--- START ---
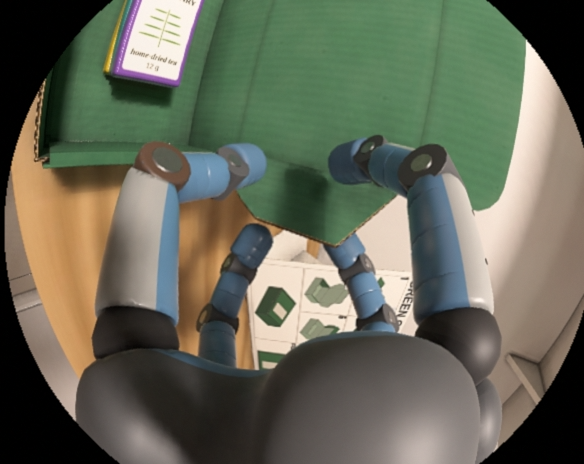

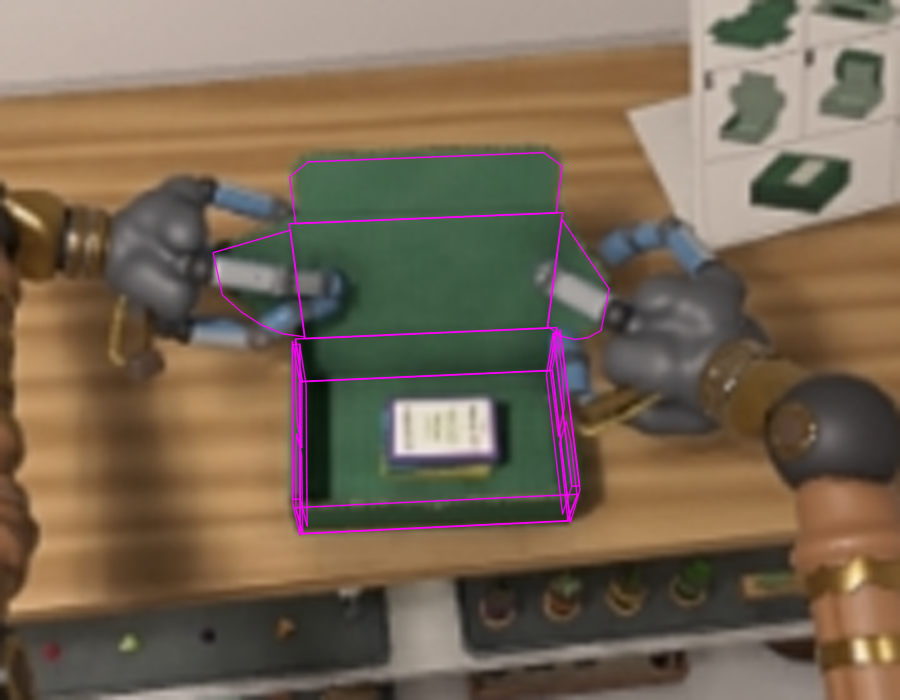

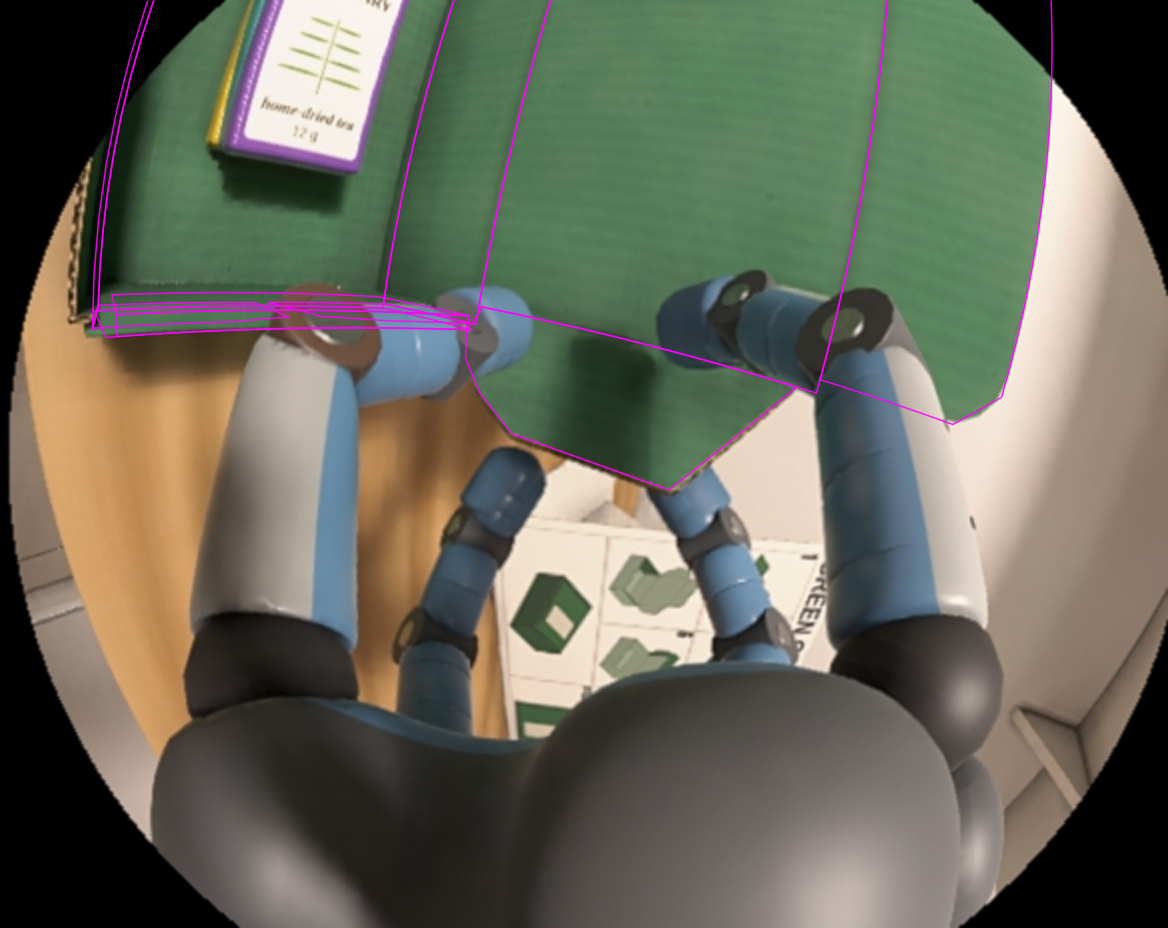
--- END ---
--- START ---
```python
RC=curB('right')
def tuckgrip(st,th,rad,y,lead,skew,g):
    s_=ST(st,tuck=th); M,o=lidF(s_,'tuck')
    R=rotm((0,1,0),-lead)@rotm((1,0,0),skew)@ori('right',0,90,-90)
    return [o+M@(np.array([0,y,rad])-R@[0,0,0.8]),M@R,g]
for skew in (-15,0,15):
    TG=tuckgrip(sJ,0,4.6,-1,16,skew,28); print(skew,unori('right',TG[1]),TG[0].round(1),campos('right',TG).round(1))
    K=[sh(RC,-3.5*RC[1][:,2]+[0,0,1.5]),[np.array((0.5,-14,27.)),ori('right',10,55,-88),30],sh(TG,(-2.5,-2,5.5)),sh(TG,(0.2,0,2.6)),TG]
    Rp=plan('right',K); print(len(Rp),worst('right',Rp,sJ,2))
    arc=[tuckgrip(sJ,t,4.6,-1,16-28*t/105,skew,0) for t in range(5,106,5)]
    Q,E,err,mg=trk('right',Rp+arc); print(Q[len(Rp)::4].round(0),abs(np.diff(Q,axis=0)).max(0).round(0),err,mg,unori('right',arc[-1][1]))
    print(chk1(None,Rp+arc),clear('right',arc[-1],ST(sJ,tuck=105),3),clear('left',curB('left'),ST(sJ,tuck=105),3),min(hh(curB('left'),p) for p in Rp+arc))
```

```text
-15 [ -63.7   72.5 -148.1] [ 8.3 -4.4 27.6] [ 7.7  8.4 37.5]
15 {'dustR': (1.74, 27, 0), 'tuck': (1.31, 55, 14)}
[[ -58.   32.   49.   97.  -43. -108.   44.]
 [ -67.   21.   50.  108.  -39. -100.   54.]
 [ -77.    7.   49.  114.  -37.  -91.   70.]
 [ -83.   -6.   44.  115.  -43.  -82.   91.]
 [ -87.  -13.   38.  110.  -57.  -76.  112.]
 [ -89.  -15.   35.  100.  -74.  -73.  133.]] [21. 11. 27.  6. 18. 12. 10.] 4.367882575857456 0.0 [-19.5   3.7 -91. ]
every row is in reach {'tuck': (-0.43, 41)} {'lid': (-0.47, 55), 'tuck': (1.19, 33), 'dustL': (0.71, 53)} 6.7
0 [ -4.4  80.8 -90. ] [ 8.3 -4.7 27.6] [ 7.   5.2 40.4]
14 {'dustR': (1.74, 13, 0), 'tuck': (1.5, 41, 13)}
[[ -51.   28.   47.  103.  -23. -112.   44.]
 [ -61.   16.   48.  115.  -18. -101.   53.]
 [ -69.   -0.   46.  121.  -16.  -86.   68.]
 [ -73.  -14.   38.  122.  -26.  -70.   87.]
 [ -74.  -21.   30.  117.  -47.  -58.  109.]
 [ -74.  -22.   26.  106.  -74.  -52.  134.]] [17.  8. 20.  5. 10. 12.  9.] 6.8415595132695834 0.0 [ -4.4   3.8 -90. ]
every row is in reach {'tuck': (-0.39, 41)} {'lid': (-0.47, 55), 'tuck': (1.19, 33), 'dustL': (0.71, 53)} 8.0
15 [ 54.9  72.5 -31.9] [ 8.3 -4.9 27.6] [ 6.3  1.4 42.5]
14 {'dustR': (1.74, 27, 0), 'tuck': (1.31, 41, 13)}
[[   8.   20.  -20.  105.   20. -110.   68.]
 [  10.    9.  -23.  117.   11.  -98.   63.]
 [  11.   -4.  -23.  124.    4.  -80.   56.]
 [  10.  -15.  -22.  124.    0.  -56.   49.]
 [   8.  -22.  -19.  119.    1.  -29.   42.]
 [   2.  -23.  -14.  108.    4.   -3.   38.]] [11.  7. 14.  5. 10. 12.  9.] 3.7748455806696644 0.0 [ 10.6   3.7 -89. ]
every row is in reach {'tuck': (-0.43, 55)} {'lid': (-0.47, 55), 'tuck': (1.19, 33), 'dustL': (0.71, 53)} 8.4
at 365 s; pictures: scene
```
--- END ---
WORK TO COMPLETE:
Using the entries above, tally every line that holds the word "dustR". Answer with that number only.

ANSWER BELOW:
3